In general, we are not able to support all released versions of pytest, they might have breaking changes, security updates etc. One common practice is only for two major versions. PyTest 3.3.2 was released on 2017-12-25 which is pretty old one. And it's now on 5.x version.

I understand your use cases. From the log you posted, looks like it's all related with the order of tests inputs which happens to be integration tests (test call the real services). @pelliu , I think we should remove these tests publicly and only release out unit tests.

@smarlowucf , @garthy is the log you posted are complete changes which breaks for you? Please let me would that suggestion work for you or not? BTW, run full unit tests should be good in terms of validating the installation.

This might be able to fix the issue you mentioned, but you might see other issues in the future in terms of mis-matched third party dependencies. So I am wondering:

  1. are you going to vendor the 2.6.2 into distribution once or you are updating the python sdk version on a regular basis;
  2. how do you update the python sdk version and it's dependencies? Install locally and push to a repository?
smarlowucf commented 4 years ago

Hi,

is the log you posted are complete changes which breaks for you?

Yes, the diff I provided fixes the issues we are seeing. I've tested using latest Pytest versions with that diff and don't see any issues so it's a non-breaking change.

1. are you going to vendor the 2.6.2 into distribution once or you are updating the python sdk version on a regular basis;

Not sure I fully understand the question but in packaging for a distribution we try to avoid vendored dependencies. For example if a version of requests is vendored inside another package we want to avoid this because it's not testable on it's own and it is a security concern.

Using OCI SDK as an example which has a vendored dependency on requests. We have to remove the vendored requests code during packaging and make changes for the SDK to use the version of requests that is distributed.

This is required by SLA to ensure that both the oci-sdk package and the requests package are properly reviewed, tested and can be updated independent of each other.

2\. how do you update the python sdk version and it's dependencies? Install locally and push to a repository?

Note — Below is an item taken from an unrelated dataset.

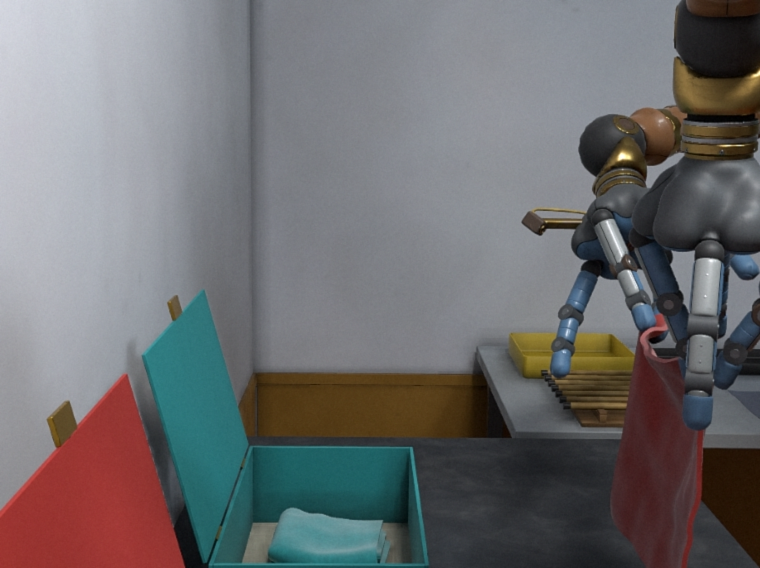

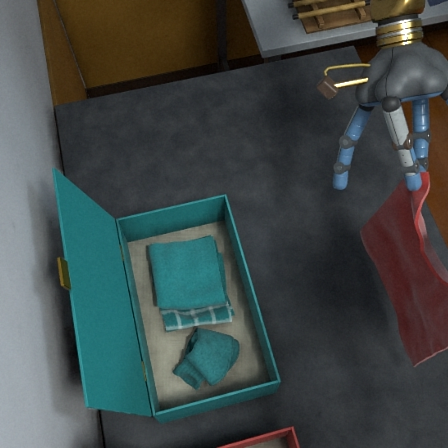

When a package has a new version we pull down a new tarball of the code from either GitHub or PyPI and make any necessary changes to the RPM specification. Normally the change is just a version bump but it might require an update to dependency lists, new patches or other settings. The package is built and tested against each distribution using a build service. Once the new package is confirmed to be in working condition it's submitted for review. When review passes the package is accepted and can be installed/updated for that distribution. E.g. in openSUSE to install the oci-sdk the command would look like:

zypper install python3-oci-sdk

Hope this helps.

jasonyin commented 4 years ago

hi @smarlowucf thanks for the updates.

@pelliu would the change proposed by @smarlowucf work for our version of pytest? If yes for both, we can consider to make that change to unblock our customer and at same time we still keep existing pytest version, thoughts?